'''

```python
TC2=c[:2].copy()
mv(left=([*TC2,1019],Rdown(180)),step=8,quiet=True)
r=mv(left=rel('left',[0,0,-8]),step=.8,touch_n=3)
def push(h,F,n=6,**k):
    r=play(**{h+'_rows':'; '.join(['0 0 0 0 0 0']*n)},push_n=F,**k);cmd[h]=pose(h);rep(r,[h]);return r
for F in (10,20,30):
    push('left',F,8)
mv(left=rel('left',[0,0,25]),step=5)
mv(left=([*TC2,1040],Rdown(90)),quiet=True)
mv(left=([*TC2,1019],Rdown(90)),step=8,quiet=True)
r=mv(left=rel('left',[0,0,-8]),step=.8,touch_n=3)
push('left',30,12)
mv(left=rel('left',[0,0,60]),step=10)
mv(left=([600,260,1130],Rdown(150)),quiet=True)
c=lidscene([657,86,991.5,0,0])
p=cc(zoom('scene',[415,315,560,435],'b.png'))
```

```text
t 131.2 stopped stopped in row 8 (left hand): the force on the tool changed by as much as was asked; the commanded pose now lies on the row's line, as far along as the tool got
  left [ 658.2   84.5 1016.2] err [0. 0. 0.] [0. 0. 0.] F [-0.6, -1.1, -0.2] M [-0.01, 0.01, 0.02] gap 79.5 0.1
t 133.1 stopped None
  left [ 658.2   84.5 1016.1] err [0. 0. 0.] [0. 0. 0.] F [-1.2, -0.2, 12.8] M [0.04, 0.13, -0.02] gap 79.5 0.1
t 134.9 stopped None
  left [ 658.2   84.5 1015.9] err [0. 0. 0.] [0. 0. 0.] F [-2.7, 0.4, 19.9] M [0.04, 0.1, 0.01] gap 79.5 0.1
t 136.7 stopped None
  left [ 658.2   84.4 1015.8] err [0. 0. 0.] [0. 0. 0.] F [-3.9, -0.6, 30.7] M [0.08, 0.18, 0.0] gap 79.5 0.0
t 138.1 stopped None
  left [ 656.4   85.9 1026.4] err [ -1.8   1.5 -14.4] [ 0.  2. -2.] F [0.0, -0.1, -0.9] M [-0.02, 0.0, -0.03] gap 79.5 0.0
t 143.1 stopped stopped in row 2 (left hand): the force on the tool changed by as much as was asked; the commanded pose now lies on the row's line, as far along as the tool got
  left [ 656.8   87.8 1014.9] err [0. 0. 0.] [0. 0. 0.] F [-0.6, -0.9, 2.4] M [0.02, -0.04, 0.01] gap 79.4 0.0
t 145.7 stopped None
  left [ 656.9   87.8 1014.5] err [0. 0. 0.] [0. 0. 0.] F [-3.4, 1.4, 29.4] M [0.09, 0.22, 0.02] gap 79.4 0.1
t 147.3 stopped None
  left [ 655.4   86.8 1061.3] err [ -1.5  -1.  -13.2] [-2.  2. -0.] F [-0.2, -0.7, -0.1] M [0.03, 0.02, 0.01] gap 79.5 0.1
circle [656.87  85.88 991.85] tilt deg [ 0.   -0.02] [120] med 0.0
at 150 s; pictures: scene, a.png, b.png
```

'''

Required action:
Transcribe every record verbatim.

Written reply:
```python
TC2=c[:2].copy()
mv(left=([*TC2,1019],Rdown(180)),step=8,quiet=True)
r=mv(left=rel('left',[0,0,-8]),step=.8,touch_n=3)
def push(h,F,n=6,**k):
    r=play(**{h+'_rows':'; '.join(['0 0 0 0 0 0']*n)},push_n=F,**k);cmd[h]=pose(h);rep(r,[h]);return r
for F in (10,20,30):
    push('left',F,8)
mv(left=rel('left',[0,0,25]),step=5)
mv(left=([*TC2,1040],Rdown(90)),quiet=True)
mv(left=([*TC2,1019],Rdown(90)),step=8,quiet=True)
r=mv(left=rel('left',[0,0,-8]),step=.8,touch_n=3)
push('left',30,12)
mv(left=rel('left',[0,0,60]),step=10)
mv(left=([600,260,1130],Rdown(150)),quiet=True)
c=lidscene([657,86,991.5,0,0])
p=cc(zoom('scene',[415,315,560,435],'b.png'))
```

```text
t 131.2 stopped stopped in row 8 (left hand): the force on the tool changed by as much as was asked; the commanded pose now lies on the row's line, as far along as the tool got
  left [ 658.2   84.5 1016.2] err [0. 0. 0.] [0. 0. 0.] F [-0.6, -1.1, -0.2] M [-0.01, 0.01, 0.02] gap 79.5 0.1
t 133.1 stopped None
  left [ 658.2   84.5 1016.1] err [0. 0. 0.] [0. 0. 0.] F [-1.2, -0.2, 12.8] M [0.04, 0.13, -0.02] gap 79.5 0.1
t 134.9 stopped None
  left [ 658.2   84.5 1015.9] err [0. 0. 0.] [0. 0. 0.] F [-2.7, 0.4, 19.9] M [0.04, 0.1, 0.01] gap 79.5 0.1
t 136.7 stopped None
  left [ 658.2   84.4 1015.8] err [0. 0. 0.] [0. 0. 0.] F [-3.9, -0.6, 30.7] M [0.08, 0.18, 0.0] gap 79.5 0.0
t 138.1 stopped None
  left [ 656.4   85.9 1026.4] err [ -1.8   1.5 -14.4] [ 0.  2. -2.] F [0.0, -0.1, -0.9] M [-0.02, 0.0, -0.03] gap 79.5 0.0
t 143.1 stopped stopped in row 2 (left hand): the force on the tool changed by as much as was asked; the commanded pose now lies on the row's line, as far along as the tool got
  left [ 656.8   87.8 1014.9] err [0. 0. 0.] [0. 0. 0.] F [-0.6, -0.9, 2.4] M [0.02, -0.04, 0.01] gap 79.4 0.0
t 145.7 stopped None
  left [ 656.9   87.8 1014.5] err [0. 0. 0.] [0. 0. 0.] F [-3.4, 1.4, 29.4] M [0.09, 0.22, 0.02] gap 79.4 0.1
t 147.3 stopped None
  left [ 655.4   86.8 1061.3] err [ -1.5  -1.  -13.2] [-2.  2. -0.] F [-0.2, -0.7, -0.1] M [0.03, 0.02, 0.01] gap 79.5 0.1
circle [656.87  85.88 991.85] tilt deg [ 0.   -0.02] [120] med 0.0
at 150 s; pictures: scene, a.png, b.png
```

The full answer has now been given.